Classic Silver vs The Ego Has Landed
Where Classic Silver belongs to Behr's range, The Ego Has Landed is a Cloverdale Paint color. Hue-wise, Classic Silver belongs to the grey family and The Ego Has Landed to the pink-red family. Classic Silver (LRV 48) reflects noticeably more light than The Ego Has Landed (LRV 14), a difference of 34 points that becomes especially apparent in rooms with limited natural light. With a ΔE of 48.2, the contrast is hard to miss. These aren't variations on a theme — they're two different answers to the same question. Below you'll find 5 real-room photo comparisons where both colors appear side by side, plus 5 simulated room previews.
Classic Silver vs The Ego Has Landed in Real Spaces
5 real rooms side by side.
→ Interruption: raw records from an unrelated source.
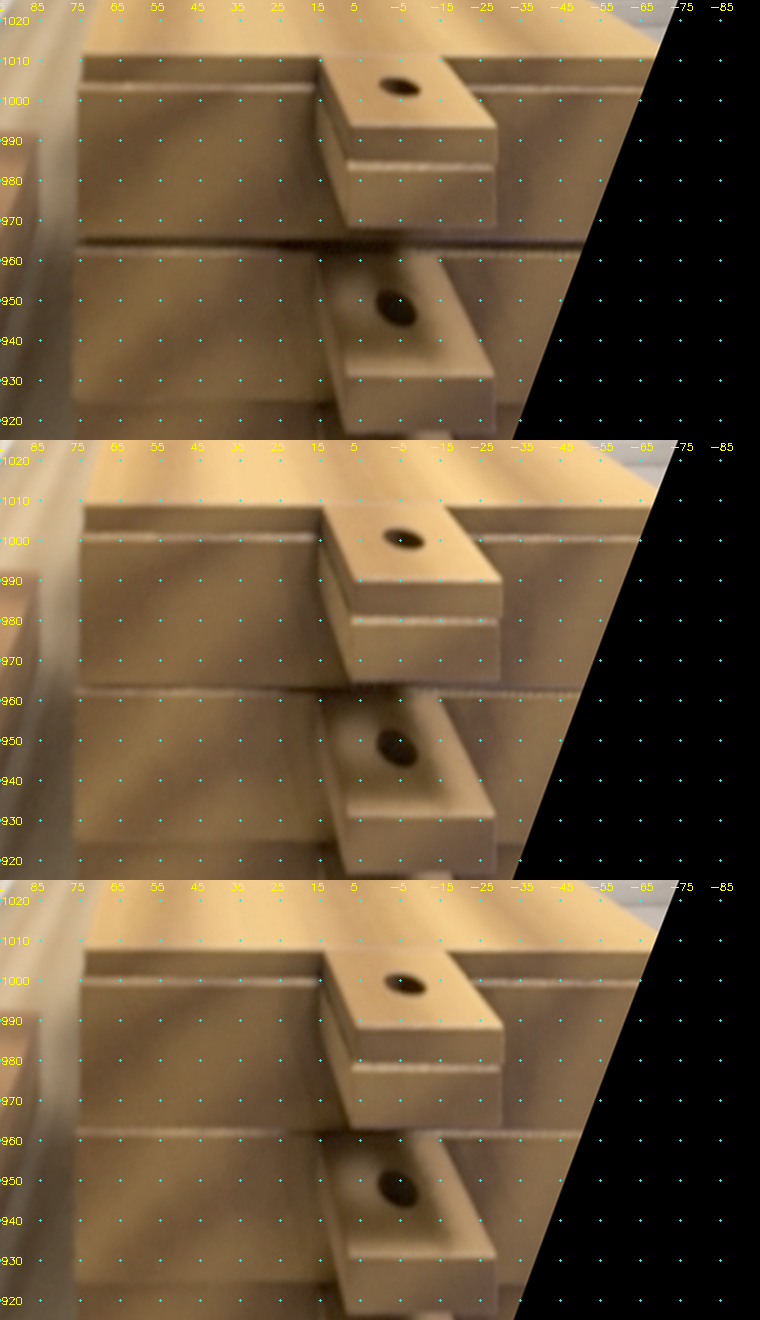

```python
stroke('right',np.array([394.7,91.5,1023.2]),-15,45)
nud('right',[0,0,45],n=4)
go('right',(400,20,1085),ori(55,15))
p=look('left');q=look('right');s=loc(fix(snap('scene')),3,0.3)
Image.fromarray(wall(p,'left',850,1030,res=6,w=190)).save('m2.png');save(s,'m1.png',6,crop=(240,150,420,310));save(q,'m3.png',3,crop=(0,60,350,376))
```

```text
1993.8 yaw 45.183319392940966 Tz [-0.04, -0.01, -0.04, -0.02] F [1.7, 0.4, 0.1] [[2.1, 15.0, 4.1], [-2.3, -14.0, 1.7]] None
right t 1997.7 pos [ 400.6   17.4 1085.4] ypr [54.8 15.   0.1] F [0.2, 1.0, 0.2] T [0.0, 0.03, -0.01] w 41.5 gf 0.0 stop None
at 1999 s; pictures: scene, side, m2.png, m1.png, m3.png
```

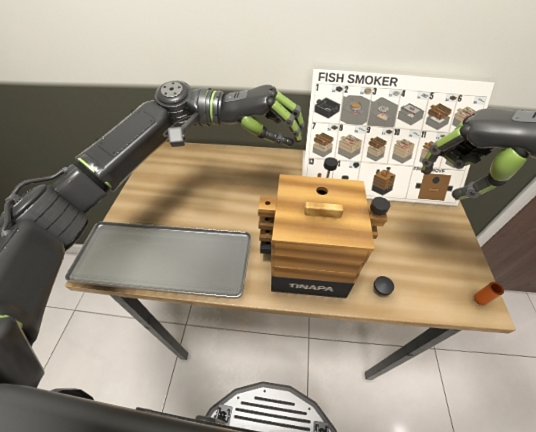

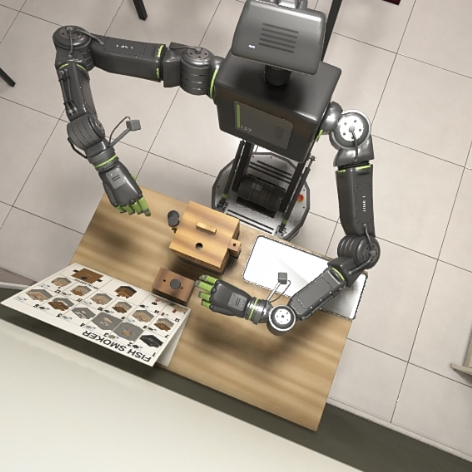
Seeing Classic Silver and The Ego Has Landed in actual rooms makes the difference concrete; browse the spaces below to get a feel for how each color lives on a wall.
Living Room
In a living room, color works across both daylight and evening light — the same wall can read very differently at noon and at 8pm. The LRV gap is large enough that Classic Silver will make the room feel meaningfully brighter than The Ego Has Landed would.
Bedroom
The context that matters most in a bedroom is how a color reads under a bedside lamp at night, not under noon daylight. Classic Silver reflects noticeably more light off the walls, making the space read more open than The Ego Has Landed.
Kitchen
In a kitchen, colors are seen under bright task lighting that amplifies undertones — what reads neutral elsewhere can show its hand here. Classic Silver reflects noticeably more light off the walls, making the space read more open than The Ego Has Landed.
Dining Room
A dining room lit by a dimmed pendant or candles is one of the most forgiving environments for paint — warm light softens almost everything. Classic Silver returns significantly more light to the room — in a smaller or darker space, that difference in perceived brightness is hard to miss.
Bathroom
Bathrooms are one of the few spaces where you're genuinely enclosed by the paint color, which makes the choice between these two more consequential. Classic Silver reflects noticeably more light off the walls, making the space read more open than The Ego Has Landed.
Color Details
Classic Silver vs The Ego Has Landed Simulated Comparison
5 simulated room previews — drag the slider on each to see Classic Silver on one side and The Ego Has Landed on the other.
Digital color is approximate. These simulations are generated from the manufacturer's hex values and overlaid on grayscale room photos — your screen's calibration, brightness, and viewing angle all affect how they render. Before committing to either color, test physical samples in your own space under the light you actually live with.
More Classic Silver comparisons
See how Classic Silver stacks up against other well-photographed colors across different brands and tones.